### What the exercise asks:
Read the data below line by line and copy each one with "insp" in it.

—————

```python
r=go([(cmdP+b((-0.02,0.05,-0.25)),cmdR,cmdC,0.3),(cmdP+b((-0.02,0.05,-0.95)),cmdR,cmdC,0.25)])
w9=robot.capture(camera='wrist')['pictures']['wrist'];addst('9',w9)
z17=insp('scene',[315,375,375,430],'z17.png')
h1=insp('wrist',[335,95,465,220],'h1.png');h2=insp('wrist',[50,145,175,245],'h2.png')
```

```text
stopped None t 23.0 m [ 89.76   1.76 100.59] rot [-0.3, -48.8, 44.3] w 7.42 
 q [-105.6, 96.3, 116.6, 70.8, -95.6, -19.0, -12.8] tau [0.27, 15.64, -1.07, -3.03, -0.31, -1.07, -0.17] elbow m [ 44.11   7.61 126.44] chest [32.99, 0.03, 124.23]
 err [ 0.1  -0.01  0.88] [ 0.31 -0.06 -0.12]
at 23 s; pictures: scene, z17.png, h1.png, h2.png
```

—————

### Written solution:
z17=insp('scene',[315,375,375,430],'z17.png')
h1=insp('wrist',[335,95,465,220],'h1.png');h2=insp('wrist',[50,145,175,245],'h2.png')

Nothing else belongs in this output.